Mais, allez donc savoir pourquoi, vous ne trouverez pas trace de ces informations dans les médias francophones, pas même sur les divers sites de Quebecor Media à qui appartient pourtant le Toronto Sun.
Alors quoi ? Les Canadiens anglais ont droit à une parcelle de la vérité et les Québécois non ? Qu’est-ce que c’est que cette fumisterie ?
Devant une telle situation, la seule conclusion possible est que l’information est manipulée au Canada. La plupart d’entre vous m’objecterez que ce n’est pas nouveau, qu’on le savait, qu’on sait par qui, etc… Bien sûr ! Mais jamais à cette échelle, ni sur un enjeu de cette nature.
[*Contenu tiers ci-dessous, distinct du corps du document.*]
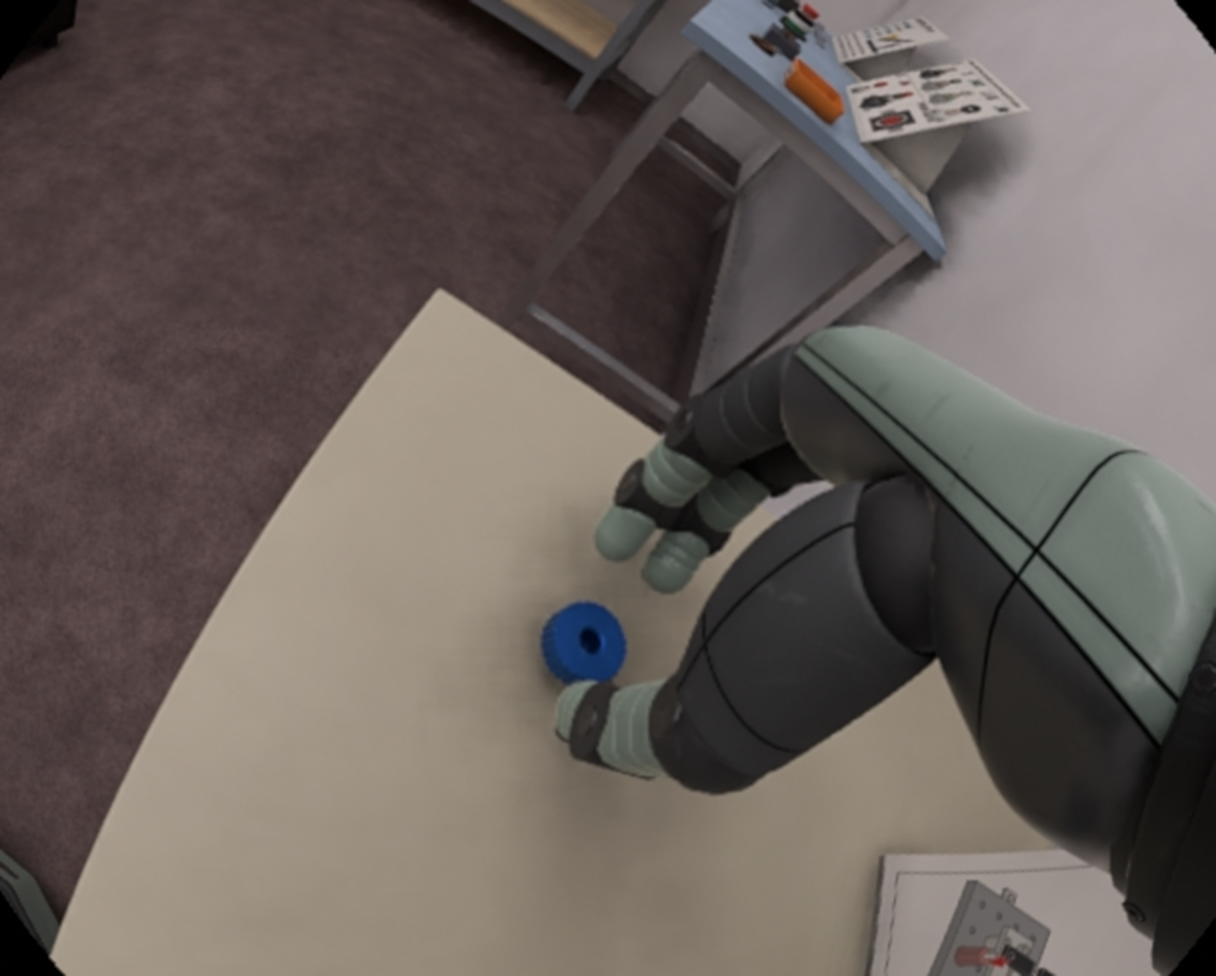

Pourtant, il était bien évident, à partir du moment où le Canada entrait en guerre (oui, on a tendance à l’oublier parce que les théâtres d’opération sont loin), que ce serait un motif à l’introduction de la censure, et que, de fil en aiguille, les censeurs allaient progressivement trouver de plus en plus de choses à censurer. L’appétit vient en mangeant, c’est bien connu.
Alors, devant un exemple aussi manifeste de manipulation et même de censure de l’information, la question se pose de savoir à qui cela profite. Qui a quelque chose à gagner à ce que les Canadiens et les Québécois soient mal informés de la situation économique ?
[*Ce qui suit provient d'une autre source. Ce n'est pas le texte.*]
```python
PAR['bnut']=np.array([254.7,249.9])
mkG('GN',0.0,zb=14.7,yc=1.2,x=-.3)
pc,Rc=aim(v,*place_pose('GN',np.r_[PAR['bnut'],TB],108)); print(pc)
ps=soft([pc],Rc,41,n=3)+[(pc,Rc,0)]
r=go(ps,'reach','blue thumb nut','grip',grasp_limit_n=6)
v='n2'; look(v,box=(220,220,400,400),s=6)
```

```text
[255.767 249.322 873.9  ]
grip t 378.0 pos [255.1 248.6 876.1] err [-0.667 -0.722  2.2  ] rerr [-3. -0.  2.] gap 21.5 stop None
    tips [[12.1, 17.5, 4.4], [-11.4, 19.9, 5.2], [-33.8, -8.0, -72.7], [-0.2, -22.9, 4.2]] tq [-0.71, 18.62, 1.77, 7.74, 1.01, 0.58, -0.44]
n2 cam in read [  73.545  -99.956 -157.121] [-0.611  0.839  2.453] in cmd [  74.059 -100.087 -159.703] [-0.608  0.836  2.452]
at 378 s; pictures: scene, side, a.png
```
En tout premier lieu le gouvernement Harper qui, parce que ce que l’économie n’a pas été l’enjeu qu’elle aurait dû être lors de la dernière campagne fédérale, n’a pas eu à répondre de sa gestion et de ses choix. En second lieu, les intérêts économiques qui profitent de leur connaissance de la situation et de l’ignorance des Canadiens et des Québécois, pour se préparer contre les contrecoups de la crise en les défléchissant sur ceux qui ne savent pas qu’elle s’en vient.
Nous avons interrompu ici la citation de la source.